Education strategy
The Ministry of Education last week held a series of public meetings to unveil its strategy for the future of public education.
That's good, because a plan for raising standards and restoring confidence in public schools is needed. To succeed, it has to involve administrators, teachers, parents and members of the community such as employers and the leaders of organisations dedicated to helping children.
So far, it seems to be off to a bumpy start, with teachers not taking part because they do not have a new agreement. That is wrong of the teachers; if they care about the system they work in, they should be involved in this process, which is separate from a new contract.
Without a commitment from everyone involved in education, this plan will fail.
At the meetings last week, it would appear that nuts and bolts issues predominated. One parent raised the problem of children not being able to take home textbooks because there are not enough to go around.
Similarly, the recent establishment of the alternative school is a good example of the failure of the public system. The alternative school itself has received wide support; but the actual setting up of the school was poorly done. Parents and children were only informed at the last minute of where they were going, uniforms weren't ready and so on.
A good place for any strategy to begin would be within the Department of Education itself, once memorably described as "the Kremlin" by the late David Critchley. The Department's inability to successfully get the alternative school up and running is indicative of the problem, as a is a "meeting" culture rather than a "decision culture".
What is not needed is a wholesale change in the current system. Many of the changes of recent years need to be more firmly rooted, not replaced with the latest great idea. Smaller classes and the alternative schools are both good changes which were needed to refine the current system.

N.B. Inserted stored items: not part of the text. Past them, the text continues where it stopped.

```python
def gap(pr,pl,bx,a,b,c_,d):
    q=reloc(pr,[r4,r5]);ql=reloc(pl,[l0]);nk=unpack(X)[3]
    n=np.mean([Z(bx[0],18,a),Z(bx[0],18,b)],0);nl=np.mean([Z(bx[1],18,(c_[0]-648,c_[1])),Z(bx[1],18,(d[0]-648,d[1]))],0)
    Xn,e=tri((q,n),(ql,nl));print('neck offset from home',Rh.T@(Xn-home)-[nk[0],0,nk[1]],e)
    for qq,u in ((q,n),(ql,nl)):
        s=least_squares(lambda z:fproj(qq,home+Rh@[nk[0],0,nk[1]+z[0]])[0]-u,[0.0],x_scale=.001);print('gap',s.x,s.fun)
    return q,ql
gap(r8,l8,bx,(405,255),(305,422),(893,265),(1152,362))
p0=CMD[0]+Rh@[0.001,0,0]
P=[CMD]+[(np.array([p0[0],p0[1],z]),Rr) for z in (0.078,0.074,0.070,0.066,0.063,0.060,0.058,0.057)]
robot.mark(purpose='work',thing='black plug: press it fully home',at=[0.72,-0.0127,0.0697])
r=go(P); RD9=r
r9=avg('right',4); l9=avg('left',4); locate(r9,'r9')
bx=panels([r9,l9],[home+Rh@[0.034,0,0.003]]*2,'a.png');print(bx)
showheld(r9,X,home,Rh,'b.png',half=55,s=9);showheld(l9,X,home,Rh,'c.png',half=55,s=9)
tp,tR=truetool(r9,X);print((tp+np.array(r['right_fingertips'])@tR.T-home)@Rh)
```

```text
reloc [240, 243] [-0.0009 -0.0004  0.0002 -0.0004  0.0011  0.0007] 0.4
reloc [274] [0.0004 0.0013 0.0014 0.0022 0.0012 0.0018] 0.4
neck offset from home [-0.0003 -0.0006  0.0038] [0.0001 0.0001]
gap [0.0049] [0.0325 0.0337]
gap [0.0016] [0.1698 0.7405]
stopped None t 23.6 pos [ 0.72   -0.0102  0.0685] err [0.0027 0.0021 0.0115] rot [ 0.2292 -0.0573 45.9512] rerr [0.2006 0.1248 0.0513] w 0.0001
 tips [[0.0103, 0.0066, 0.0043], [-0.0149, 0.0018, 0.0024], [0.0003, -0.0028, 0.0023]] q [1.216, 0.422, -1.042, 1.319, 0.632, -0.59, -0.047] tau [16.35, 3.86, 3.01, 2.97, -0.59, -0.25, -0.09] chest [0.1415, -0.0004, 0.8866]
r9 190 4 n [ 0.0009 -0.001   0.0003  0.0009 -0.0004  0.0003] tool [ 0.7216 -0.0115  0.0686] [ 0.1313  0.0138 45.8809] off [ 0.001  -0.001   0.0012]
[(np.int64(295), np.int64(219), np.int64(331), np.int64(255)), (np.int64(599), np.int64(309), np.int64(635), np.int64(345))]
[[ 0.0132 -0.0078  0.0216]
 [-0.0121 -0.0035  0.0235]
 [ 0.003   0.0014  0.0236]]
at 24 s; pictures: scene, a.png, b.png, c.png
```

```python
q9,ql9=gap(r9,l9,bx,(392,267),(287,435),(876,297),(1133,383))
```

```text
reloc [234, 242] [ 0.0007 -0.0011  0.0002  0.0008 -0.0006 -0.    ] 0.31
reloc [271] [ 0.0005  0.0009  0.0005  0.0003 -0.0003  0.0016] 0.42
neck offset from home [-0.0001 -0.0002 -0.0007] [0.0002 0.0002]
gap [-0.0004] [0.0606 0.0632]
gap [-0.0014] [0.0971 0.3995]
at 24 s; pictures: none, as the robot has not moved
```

Areas the strategy should look at are how to decentralise the system further, giving principals the power to administer their schools as best they can, and how to reduce administrative costs so that students can do things as simple as take their text books home so they can do their homework. Getting the basics right, whether it is having sufficient textbooks, or ensuring that students have a basic grasp of English and maths, may be the most important thing for Bermuda education now.